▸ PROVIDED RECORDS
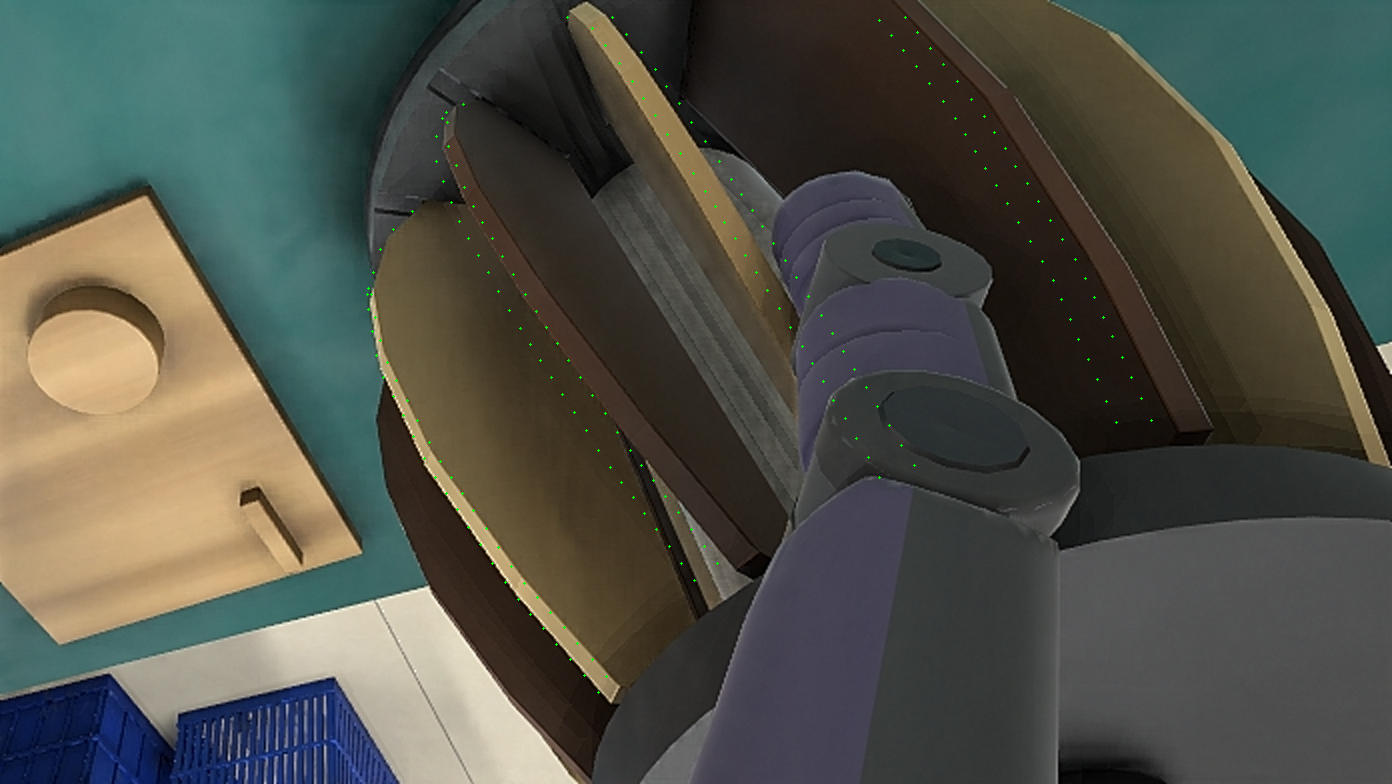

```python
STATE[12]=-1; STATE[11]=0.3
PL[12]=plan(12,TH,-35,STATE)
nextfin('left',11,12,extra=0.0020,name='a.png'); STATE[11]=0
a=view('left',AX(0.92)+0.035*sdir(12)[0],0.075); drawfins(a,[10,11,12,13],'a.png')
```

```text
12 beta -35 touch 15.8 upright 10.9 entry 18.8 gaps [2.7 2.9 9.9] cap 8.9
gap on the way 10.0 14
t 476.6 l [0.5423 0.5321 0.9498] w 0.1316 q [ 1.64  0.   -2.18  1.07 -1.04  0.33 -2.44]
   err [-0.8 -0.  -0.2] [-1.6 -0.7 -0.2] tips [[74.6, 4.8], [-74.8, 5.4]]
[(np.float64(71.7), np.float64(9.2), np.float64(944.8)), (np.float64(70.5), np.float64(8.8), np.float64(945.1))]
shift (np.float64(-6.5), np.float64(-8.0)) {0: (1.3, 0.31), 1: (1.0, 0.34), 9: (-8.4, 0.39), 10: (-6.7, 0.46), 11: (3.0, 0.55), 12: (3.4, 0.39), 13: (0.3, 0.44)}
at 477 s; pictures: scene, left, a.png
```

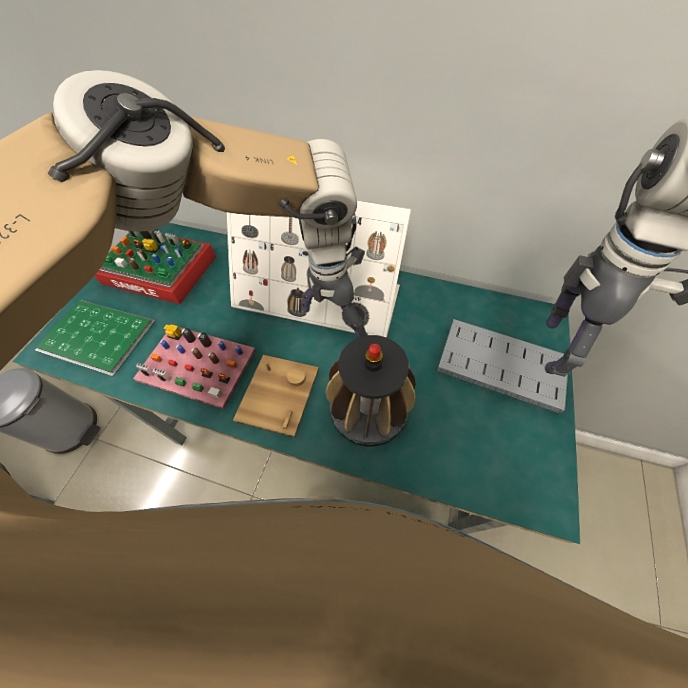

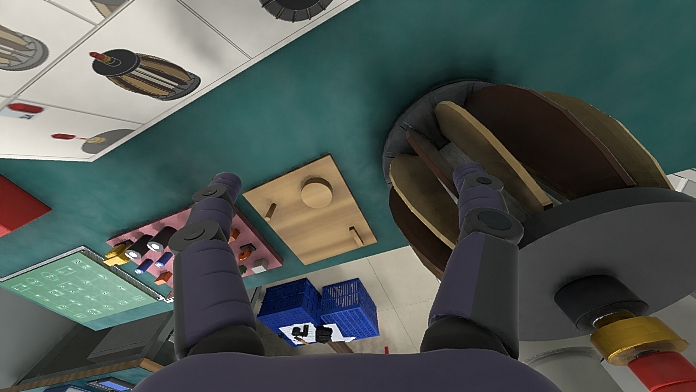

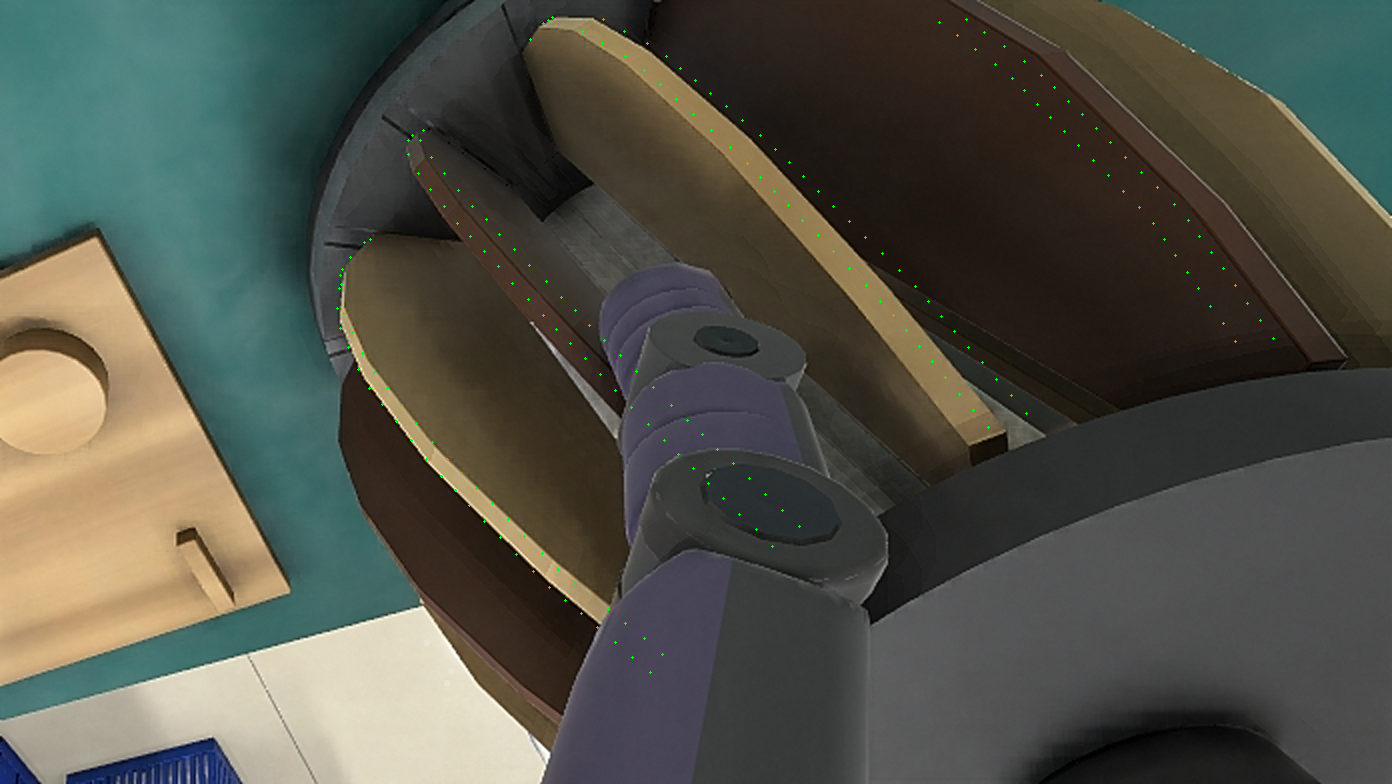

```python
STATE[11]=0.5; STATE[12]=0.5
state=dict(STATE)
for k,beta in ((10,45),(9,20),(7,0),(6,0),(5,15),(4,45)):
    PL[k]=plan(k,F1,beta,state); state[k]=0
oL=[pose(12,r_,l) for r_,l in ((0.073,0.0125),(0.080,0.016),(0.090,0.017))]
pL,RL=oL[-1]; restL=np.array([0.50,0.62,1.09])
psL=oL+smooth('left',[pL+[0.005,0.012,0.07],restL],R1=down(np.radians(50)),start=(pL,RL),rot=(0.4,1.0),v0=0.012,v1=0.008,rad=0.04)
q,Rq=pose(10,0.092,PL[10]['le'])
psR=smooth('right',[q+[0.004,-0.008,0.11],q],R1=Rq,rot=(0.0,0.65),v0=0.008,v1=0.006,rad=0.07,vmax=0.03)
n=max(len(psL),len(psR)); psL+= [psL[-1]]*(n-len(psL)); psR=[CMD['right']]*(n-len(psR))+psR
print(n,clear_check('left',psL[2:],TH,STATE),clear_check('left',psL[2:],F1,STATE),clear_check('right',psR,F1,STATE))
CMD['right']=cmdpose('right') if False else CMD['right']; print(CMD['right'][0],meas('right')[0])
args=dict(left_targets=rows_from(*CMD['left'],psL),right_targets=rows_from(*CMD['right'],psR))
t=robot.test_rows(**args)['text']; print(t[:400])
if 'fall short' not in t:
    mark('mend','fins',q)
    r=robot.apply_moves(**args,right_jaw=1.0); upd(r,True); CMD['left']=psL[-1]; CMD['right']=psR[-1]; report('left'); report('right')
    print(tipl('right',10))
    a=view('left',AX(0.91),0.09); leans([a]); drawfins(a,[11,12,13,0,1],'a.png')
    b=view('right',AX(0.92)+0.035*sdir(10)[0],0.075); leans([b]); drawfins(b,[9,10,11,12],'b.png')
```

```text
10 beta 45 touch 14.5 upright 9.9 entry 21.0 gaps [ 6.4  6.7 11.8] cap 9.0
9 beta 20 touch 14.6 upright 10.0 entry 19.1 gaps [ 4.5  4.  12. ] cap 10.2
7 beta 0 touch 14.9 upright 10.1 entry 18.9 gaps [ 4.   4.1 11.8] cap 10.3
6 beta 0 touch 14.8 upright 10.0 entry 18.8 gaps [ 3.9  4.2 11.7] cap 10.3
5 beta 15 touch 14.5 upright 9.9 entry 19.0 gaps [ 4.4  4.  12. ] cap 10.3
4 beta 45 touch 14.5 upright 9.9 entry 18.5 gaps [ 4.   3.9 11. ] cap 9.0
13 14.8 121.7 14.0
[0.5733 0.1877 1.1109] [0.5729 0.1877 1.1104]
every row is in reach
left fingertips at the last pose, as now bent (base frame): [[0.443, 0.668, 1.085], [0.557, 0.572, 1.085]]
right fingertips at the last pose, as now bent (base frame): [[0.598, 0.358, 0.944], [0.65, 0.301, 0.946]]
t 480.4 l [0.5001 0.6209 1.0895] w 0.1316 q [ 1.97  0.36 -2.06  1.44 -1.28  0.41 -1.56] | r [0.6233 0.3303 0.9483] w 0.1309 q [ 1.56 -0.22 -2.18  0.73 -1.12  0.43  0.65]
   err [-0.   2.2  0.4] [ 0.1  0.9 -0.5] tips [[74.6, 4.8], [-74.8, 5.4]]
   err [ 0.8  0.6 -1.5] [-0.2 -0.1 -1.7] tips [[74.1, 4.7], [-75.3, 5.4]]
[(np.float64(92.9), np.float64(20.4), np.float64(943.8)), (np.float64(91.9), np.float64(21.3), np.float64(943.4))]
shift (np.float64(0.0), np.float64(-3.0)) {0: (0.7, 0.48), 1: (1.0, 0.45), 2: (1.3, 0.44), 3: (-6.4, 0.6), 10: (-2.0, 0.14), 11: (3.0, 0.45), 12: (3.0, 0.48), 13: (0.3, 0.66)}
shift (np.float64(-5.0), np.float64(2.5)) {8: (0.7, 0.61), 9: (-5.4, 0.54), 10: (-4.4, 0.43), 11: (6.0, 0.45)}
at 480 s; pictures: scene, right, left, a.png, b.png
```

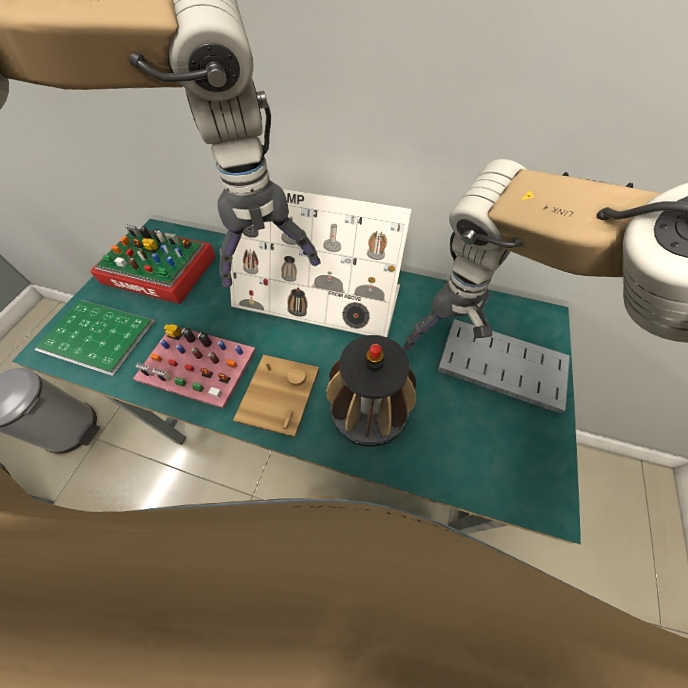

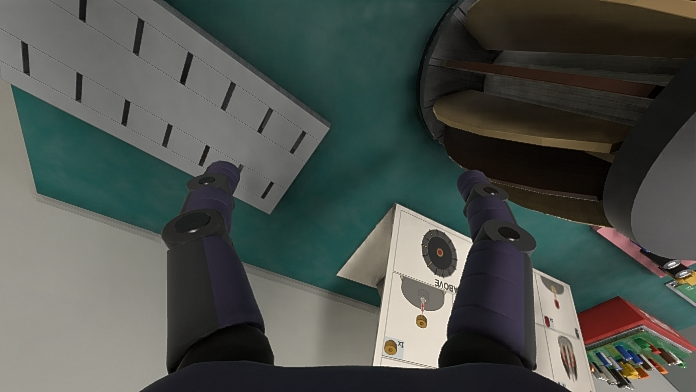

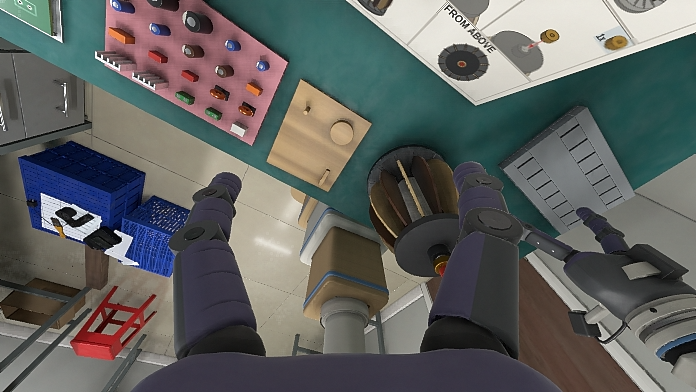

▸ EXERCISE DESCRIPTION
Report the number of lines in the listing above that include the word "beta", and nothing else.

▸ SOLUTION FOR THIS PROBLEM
9